Experiment
PEACE
PEACE enhances multimodal large language models (MLLMs) with geologic expertise, enabling accurate interpretation of complex, high-resolution maps. By integrating structured extraction, domain knowledge, and reasoning, it supports critical tasks in disaster risk, resource discovery, and infrastructure planning—turning general AI into a specialized tool for geoscience.

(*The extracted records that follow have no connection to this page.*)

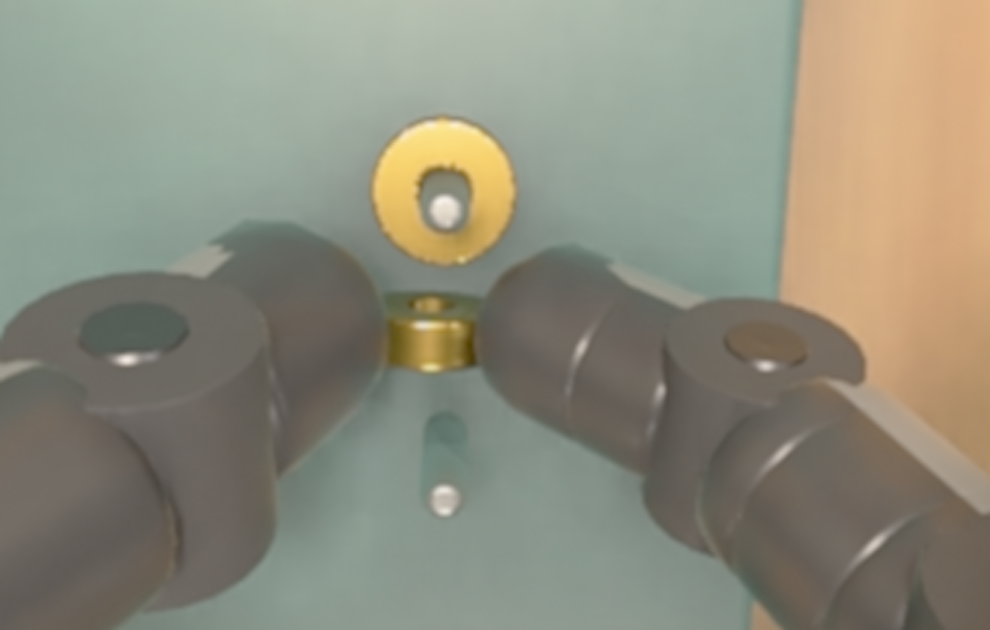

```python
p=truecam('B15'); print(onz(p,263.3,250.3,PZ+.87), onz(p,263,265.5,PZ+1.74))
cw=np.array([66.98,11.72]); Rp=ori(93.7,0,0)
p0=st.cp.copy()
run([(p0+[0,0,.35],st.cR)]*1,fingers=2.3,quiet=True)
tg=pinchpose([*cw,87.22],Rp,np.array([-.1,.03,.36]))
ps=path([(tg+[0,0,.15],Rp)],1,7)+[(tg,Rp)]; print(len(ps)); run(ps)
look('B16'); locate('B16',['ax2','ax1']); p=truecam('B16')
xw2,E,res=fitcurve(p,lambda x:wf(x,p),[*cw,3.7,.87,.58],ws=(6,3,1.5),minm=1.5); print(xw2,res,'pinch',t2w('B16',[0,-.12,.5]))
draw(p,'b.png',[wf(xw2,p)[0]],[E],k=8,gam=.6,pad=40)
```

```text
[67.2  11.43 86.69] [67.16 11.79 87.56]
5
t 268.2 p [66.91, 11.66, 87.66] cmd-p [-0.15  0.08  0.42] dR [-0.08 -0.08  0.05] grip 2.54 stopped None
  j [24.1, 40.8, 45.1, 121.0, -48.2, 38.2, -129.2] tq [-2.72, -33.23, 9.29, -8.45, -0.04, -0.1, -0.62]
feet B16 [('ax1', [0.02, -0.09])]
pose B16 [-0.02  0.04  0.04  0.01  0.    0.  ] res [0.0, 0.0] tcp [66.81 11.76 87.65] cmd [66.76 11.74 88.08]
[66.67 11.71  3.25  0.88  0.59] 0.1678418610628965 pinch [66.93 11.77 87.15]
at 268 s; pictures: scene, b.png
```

PEACE (emPowering gEologic mAp holistiC undErstanding) enhances multimodal large language models (MLLMs) for expert-level geologic map understanding. Geologic maps, which provide critical insights into the structure and composition of Earth’s subsurface and surface, are vital tools in disaster detection, resource exploration, and civil engineering. But their complexity—featuring high-resolution visuals, symbolic representations, and domain-specific knowledge—poses significant challenges for current AI models. General-purpose MLLMs often fall short when interpreting such data due to the intricacies of cartographic generalization and geoscientific reasoning.

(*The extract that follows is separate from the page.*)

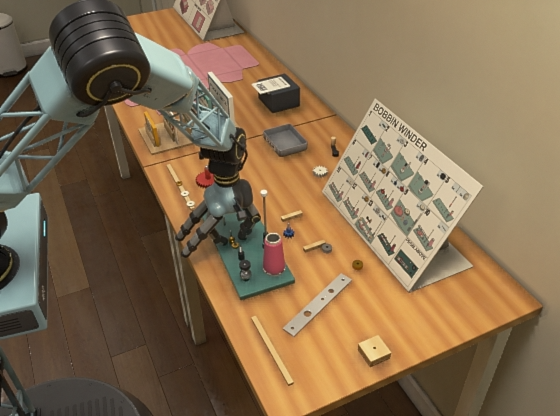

To bridge this gap, Microsoft researchers and collaborators introduced GeoMap-Bench, the first benchmark specifically designed to evaluate MLLMs across five capabilities essential to geologic map interpretation: extracting, referring, grounding, reasoning, and analyzing. They also developed GeoMap-Agent, an AI system tailored to these challenges.

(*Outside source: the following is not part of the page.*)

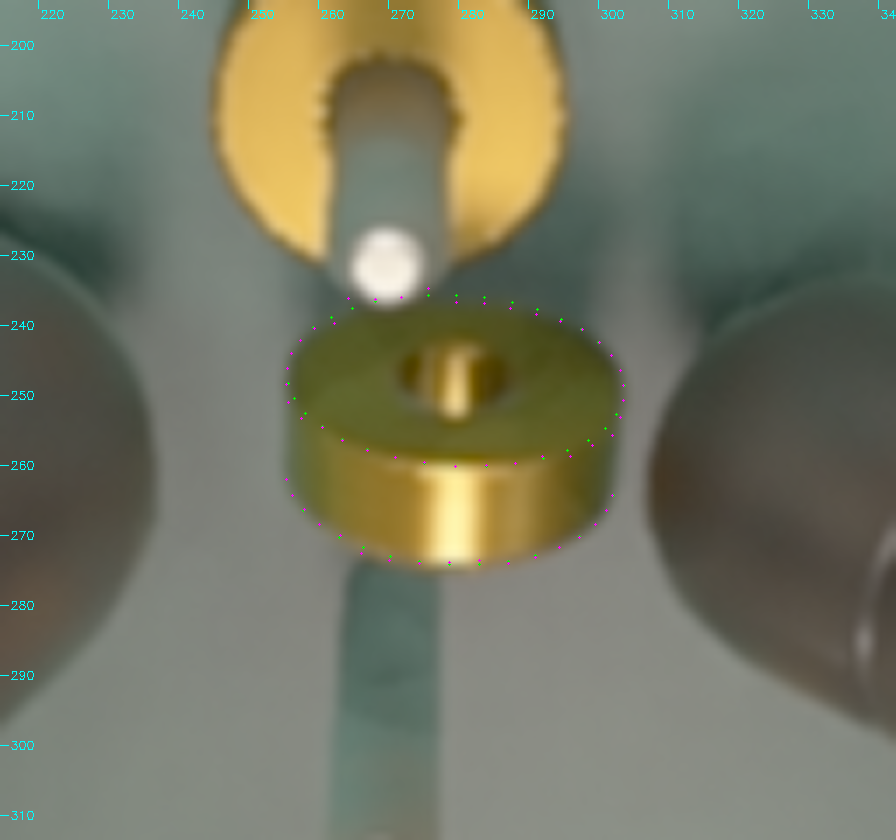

GeoMap-Agent is composed of three key modules: 1. Hierarchical Information Extraction (HIE) for parsing structured content from complex maps 2. Domain Knowledge Injection (DKI) for embedding geological expertise 3. Prompt-enhanced Question Answering (PEQA) for improved interpretive and reasoning capabilities Together, these modules enable GeoMap-Agent to outperform existing models with superior accuracy and depth in geologic tasks. Rather than modifying MLLMs themselves, PEACE builds intelligent, domain-specific layers on top of them, turning general models into specialized agents capable of handling real-world geoscientific problems. This advancement marks a critical step toward applying AI in Earth science, empowering faster, more accurate geological assessments for both researchers and practitioners.